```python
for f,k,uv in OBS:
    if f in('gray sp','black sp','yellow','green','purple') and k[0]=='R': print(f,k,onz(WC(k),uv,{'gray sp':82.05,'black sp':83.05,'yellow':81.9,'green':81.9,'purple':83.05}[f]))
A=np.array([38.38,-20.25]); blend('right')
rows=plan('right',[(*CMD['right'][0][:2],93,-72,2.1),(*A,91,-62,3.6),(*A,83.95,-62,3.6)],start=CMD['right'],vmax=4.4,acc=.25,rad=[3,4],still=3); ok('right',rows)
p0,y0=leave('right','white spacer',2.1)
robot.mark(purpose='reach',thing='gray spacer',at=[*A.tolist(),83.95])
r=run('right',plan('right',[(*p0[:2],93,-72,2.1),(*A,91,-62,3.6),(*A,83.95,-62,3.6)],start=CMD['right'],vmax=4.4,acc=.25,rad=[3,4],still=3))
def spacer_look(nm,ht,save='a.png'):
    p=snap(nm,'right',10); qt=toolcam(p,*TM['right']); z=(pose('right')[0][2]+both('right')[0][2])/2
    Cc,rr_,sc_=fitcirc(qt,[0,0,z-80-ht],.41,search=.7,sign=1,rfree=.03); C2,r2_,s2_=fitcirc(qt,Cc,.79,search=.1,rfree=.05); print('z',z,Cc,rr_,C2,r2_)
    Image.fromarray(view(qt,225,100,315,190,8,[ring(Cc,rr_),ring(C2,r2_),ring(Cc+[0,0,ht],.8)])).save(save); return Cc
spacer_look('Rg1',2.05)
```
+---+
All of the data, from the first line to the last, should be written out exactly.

```python
for f,k,uv in OBS:
    if f in('gray sp','black sp','yellow','green','purple') and k[0]=='R': print(f,k,onz(WC(k),uv,{'gray sp':82.05,'black sp':83.05,'yellow':81.9,'green':81.9,'purple':83.05}[f]))
A=np.array([38.38,-20.25]); blend('right')
rows=plan('right',[(*CMD['right'][0][:2],93,-72,2.1),(*A,91,-62,3.6),(*A,83.95,-62,3.6)],start=CMD['right'],vmax=4.4,acc=.25,rad=[3,4],still=3); ok('right',rows)
p0,y0=leave('right','white spacer',2.1)
robot.mark(purpose='reach',thing='gray spacer',at=[*A.tolist(),83.95])
r=run('right',plan('right',[(*p0[:2],93,-72,2.1),(*A,91,-62,3.6),(*A,83.95,-62,3.6)],start=CMD['right'],vmax=4.4,acc=.25,rad=[3,4],still=3))
def spacer_look(nm,ht,save='a.png'):
    p=snap(nm,'right',10); qt=toolcam(p,*TM['right']); z=(pose('right')[0][2]+both('right')[0][2])/2
    Cc,rr_,sc_=fitcirc(qt,[0,0,z-80-ht],.41,search=.7,sign=1,rfree=.03); C2,r2_,s2_=fitcirc(qt,Cc,.79,search=.1,rfree=.05); print('z',z,Cc,rr_,C2,r2_)
    Image.fromarray(view(qt,225,100,315,190,8,[ring(Cc,rr_),ring(C2,r2_),ring(Cc+[0,0,ht],.8)])).save(save); return Cc
spacer_look('Rg1',2.05)
```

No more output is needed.